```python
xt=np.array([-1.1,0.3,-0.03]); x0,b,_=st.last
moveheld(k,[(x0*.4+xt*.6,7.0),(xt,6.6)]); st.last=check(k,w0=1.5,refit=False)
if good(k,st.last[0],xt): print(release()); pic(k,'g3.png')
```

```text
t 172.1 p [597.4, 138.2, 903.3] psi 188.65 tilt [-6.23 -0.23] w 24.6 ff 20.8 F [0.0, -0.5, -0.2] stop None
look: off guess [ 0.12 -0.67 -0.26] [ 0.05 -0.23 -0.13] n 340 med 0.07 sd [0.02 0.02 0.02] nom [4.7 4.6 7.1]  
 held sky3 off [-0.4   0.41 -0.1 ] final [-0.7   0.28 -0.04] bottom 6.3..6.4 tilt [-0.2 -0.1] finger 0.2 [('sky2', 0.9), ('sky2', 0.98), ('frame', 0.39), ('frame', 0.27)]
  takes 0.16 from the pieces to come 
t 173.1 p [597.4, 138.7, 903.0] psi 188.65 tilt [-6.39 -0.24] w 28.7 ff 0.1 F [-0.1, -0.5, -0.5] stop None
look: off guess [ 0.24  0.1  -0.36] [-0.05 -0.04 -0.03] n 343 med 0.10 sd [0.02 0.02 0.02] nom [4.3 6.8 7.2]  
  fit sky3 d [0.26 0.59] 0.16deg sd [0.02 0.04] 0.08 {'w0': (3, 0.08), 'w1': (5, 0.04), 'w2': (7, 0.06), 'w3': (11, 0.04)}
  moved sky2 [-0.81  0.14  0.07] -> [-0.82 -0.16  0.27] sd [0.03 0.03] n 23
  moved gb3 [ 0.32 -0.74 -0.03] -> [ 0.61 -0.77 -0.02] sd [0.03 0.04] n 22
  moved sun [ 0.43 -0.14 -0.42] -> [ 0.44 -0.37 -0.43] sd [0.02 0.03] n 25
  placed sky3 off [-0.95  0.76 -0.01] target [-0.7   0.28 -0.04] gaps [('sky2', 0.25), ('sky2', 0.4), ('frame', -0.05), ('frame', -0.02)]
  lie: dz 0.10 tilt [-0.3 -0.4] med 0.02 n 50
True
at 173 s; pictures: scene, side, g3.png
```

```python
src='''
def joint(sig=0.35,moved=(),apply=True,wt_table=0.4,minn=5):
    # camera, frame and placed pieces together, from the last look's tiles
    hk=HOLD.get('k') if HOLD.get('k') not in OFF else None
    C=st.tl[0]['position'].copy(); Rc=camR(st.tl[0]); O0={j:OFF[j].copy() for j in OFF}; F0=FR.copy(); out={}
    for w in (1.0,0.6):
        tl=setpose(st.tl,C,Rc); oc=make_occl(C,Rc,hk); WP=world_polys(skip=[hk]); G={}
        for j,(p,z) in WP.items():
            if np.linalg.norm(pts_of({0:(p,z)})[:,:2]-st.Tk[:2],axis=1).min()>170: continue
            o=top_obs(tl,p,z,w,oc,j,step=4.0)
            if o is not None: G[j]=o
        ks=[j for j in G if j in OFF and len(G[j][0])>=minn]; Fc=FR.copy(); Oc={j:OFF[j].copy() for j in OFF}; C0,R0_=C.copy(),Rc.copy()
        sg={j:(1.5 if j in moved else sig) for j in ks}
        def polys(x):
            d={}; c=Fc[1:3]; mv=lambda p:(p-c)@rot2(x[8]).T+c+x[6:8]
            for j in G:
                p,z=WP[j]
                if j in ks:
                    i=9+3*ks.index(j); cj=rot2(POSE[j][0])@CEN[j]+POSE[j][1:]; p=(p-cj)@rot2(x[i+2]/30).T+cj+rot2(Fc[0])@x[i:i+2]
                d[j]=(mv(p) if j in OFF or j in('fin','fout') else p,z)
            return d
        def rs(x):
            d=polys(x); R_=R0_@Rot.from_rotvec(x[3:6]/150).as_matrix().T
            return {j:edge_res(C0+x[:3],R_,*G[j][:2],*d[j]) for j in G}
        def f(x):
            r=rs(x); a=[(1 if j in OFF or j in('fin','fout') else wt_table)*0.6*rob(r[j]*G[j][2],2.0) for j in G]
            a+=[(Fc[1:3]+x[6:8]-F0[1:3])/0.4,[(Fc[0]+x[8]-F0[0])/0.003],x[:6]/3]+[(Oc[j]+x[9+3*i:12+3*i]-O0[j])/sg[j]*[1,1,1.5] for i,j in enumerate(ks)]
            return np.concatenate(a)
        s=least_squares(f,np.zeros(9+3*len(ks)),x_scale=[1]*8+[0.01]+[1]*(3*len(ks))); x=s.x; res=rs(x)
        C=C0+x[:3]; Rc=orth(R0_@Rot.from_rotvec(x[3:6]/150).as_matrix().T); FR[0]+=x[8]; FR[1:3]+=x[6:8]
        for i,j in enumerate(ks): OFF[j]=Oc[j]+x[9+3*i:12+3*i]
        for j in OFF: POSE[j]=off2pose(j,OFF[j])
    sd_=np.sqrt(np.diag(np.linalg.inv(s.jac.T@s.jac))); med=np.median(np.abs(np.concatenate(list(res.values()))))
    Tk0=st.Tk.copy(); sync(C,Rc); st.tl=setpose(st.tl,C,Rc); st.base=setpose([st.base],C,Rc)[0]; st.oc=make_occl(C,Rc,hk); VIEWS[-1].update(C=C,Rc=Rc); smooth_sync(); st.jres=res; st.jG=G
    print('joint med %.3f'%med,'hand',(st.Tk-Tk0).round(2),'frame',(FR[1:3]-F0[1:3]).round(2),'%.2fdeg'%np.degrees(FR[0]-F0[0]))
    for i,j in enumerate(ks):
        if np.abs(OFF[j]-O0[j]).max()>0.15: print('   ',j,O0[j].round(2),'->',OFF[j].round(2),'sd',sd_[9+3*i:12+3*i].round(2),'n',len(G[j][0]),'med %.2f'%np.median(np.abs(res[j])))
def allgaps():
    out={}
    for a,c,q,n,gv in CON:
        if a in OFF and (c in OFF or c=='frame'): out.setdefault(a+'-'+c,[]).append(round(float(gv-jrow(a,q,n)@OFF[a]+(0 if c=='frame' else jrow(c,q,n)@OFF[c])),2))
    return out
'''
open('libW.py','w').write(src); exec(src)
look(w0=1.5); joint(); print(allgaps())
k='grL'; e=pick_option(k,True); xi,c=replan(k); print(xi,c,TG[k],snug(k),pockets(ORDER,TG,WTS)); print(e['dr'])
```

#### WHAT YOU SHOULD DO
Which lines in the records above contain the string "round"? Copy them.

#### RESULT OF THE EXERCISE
    print('joint med %.3f'%med,'hand',(st.Tk-Tk0).round(2),'frame',(FR[1:3]-F0[1:3]).round(2),'%.2fdeg'%np.degrees(FR[0]-F0[0]))
        if np.abs(OFF[j]-O0[j]).max()>0.15: print('   ',j,O0[j].round(2),'->',OFF[j].round(2),'sd',sd_[9+3*i:12+3*i].round(2),'n',len(G[j][0]),'med %.2f'%np.median(np.abs(res[j])))
        if a in OFF and (c in OFF or c=='frame'): out.setdefault(a+'-'+c,[]).append(round(float(gv-jrow(a,q,n)@OFF[a]+(0 if c=='frame' else jrow(c,q,n)@OFF[c])),2))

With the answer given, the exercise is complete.